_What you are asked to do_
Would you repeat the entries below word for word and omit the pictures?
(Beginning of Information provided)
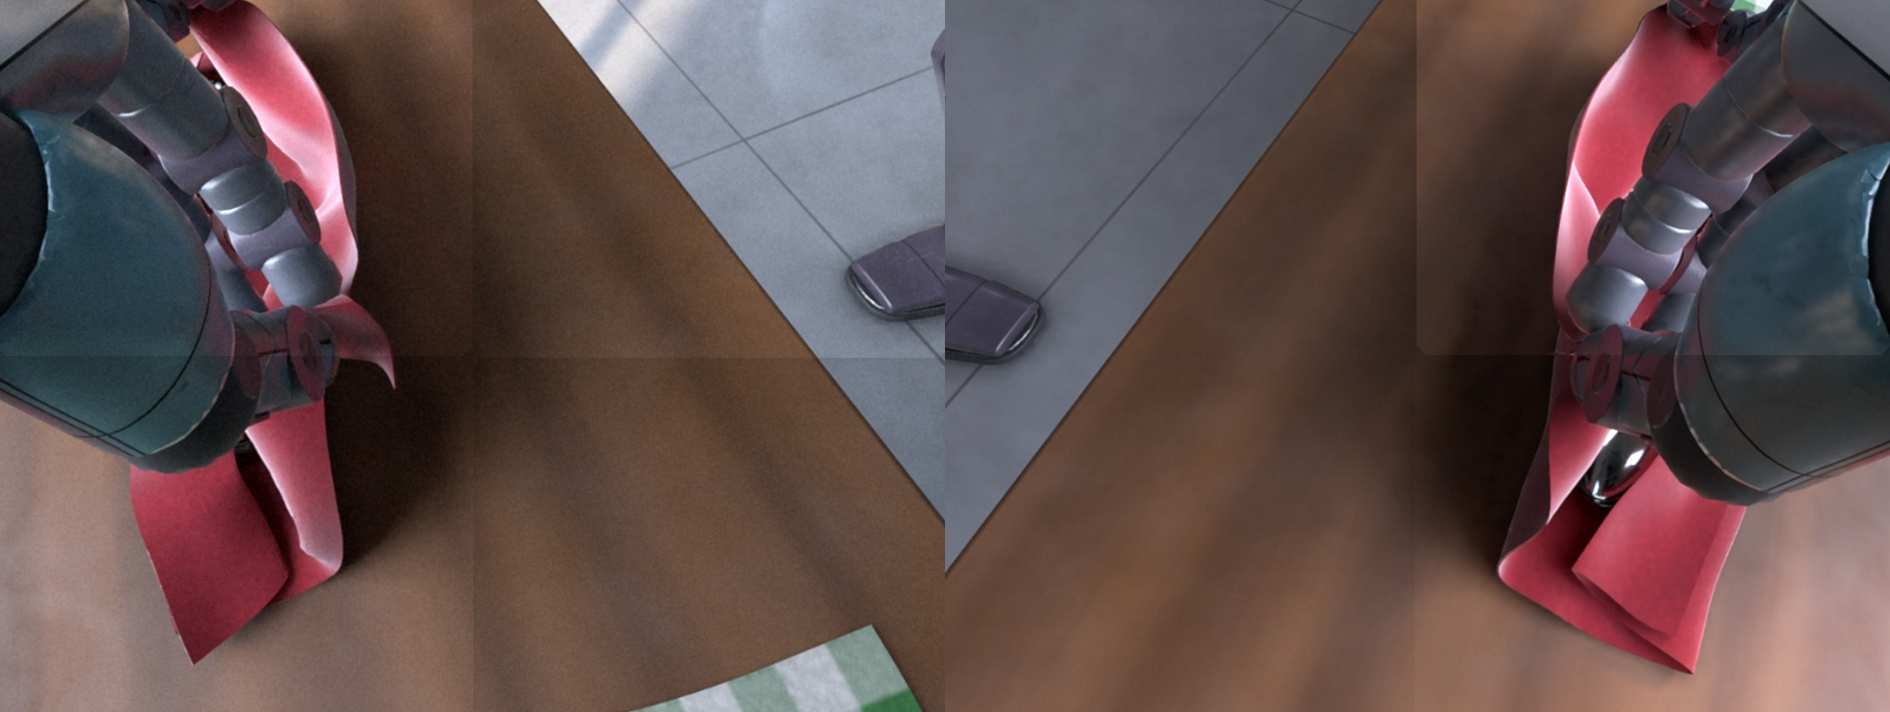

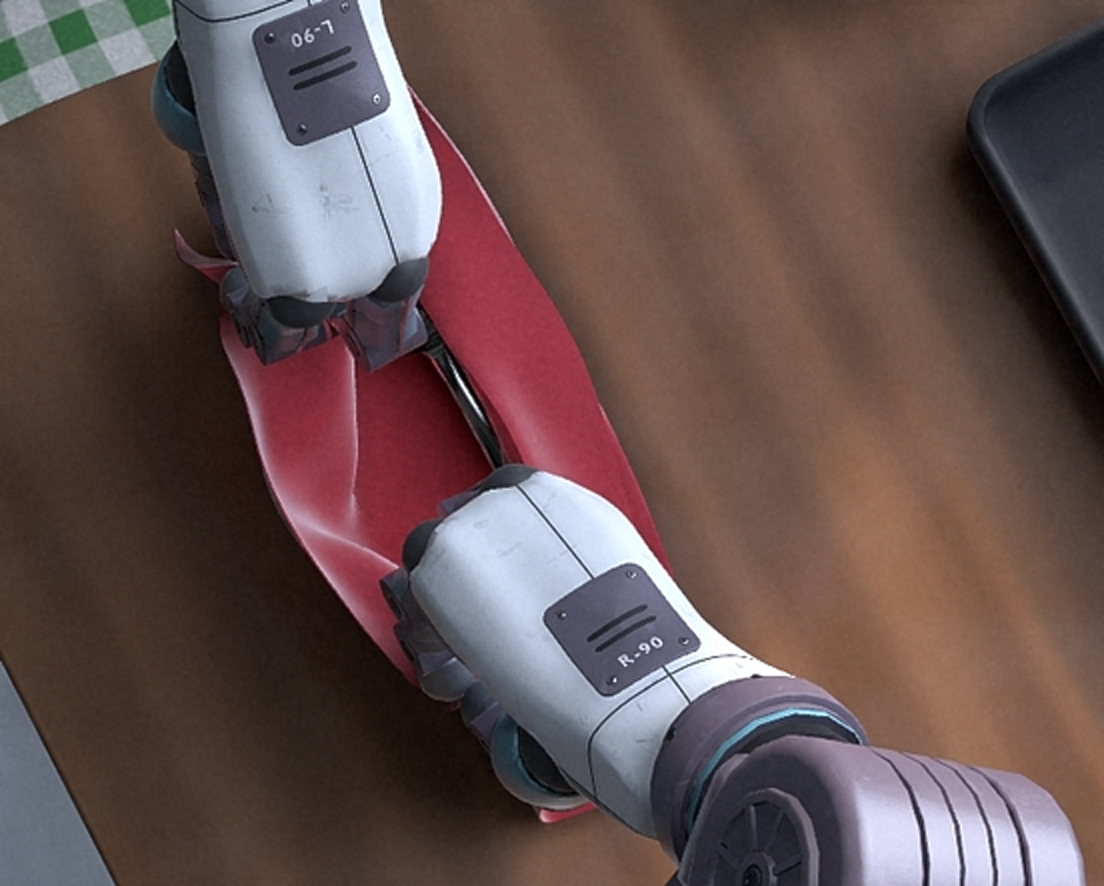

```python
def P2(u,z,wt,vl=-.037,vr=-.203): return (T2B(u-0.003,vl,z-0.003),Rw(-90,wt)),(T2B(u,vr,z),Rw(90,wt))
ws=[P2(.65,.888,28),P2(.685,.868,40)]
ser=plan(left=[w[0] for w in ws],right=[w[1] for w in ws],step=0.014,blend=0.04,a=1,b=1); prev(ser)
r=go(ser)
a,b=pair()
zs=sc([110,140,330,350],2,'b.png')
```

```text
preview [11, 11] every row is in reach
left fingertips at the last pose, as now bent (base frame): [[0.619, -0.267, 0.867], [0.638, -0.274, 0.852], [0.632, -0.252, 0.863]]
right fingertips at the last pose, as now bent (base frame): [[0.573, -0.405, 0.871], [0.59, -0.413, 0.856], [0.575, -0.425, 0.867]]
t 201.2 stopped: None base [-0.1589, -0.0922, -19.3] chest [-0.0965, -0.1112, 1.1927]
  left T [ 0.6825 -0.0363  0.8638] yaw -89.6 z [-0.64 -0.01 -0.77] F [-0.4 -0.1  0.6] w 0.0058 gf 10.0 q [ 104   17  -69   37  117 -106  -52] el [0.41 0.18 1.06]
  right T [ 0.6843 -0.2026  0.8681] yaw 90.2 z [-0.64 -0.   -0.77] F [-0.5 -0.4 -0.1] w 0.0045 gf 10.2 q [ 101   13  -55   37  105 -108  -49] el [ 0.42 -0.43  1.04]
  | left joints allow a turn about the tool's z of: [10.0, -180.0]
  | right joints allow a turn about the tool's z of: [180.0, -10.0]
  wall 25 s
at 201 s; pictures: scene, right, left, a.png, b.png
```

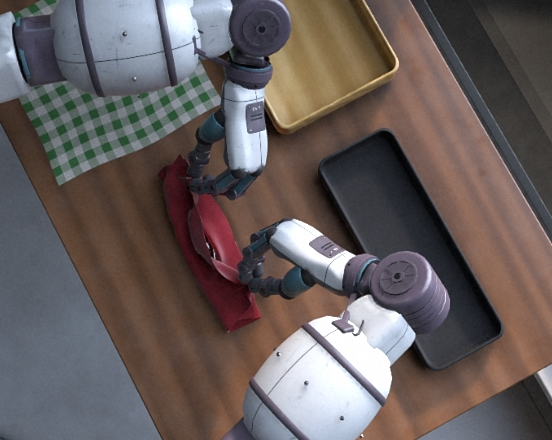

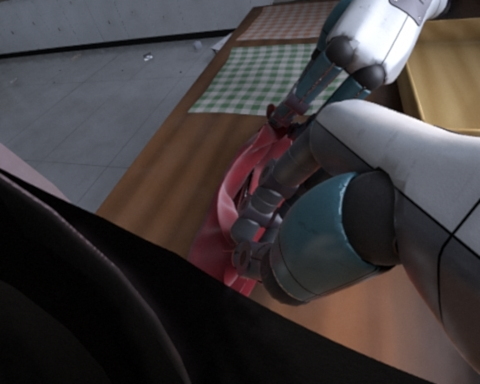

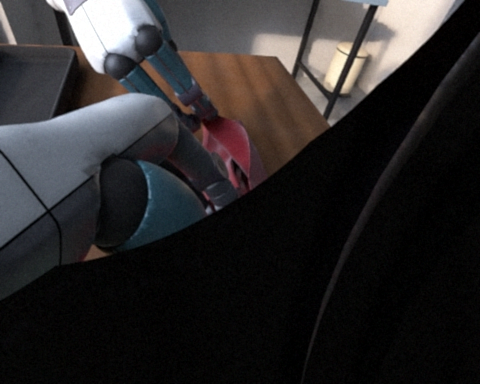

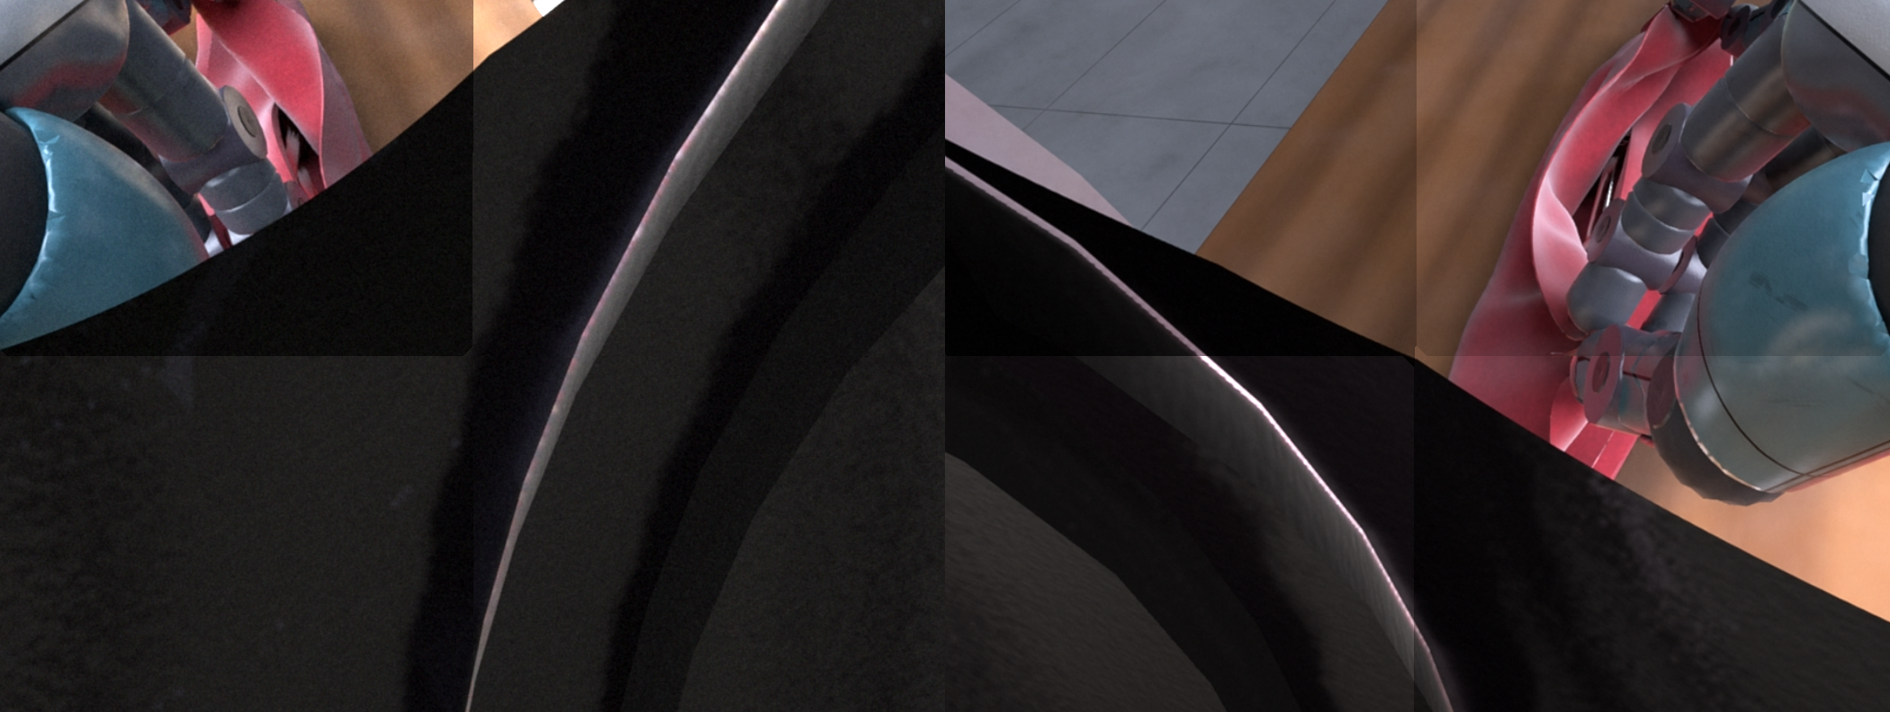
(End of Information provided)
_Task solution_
```python
def P2(u,z,wt,vl=-.037,vr=-.203): return (T2B(u-0.003,vl,z-0.003),Rw(-90,wt)),(T2B(u,vr,z),Rw(90,wt))
ws=[P2(.65,.888,28),P2(.685,.868,40)]
ser=plan(left=[w[0] for w in ws],right=[w[1] for w in ws],step=0.014,blend=0.04,a=1,b=1); prev(ser)
r=go(ser)
a,b=pair()
zs=sc([110,140,330,350],2,'b.png')
```

```text
preview [11, 11] every row is in reach
left fingertips at the last pose, as now bent (base frame): [[0.619, -0.267, 0.867], [0.638, -0.274, 0.852], [0.632, -0.252, 0.863]]
right fingertips at the last pose, as now bent (base frame): [[0.573, -0.405, 0.871], [0.59, -0.413, 0.856], [0.575, -0.425, 0.867]]
t 201.2 stopped: None base [-0.1589, -0.0922, -19.3] chest [-0.0965, -0.1112, 1.1927]
  left T [ 0.6825 -0.0363  0.8638] yaw -89.6 z [-0.64 -0.01 -0.77] F [-0.4 -0.1  0.6] w 0.0058 gf 10.0 q [ 104   17  -69   37  117 -106  -52] el [0.41 0.18 1.06]
  right T [ 0.6843 -0.2026  0.8681] yaw 90.2 z [-0.64 -0.   -0.77] F [-0.5 -0.4 -0.1] w 0.0045 gf 10.2 q [ 101   13  -55   37  105 -108  -49] el [ 0.42 -0.43  1.04]
  | left joints allow a turn about the tool's z of: [10.0, -180.0]
  | right joints allow a turn about the tool's z of: [180.0, -10.0]
  wall 25 s
at 201 s; pictures: scene, right, left, a.png, b.png
```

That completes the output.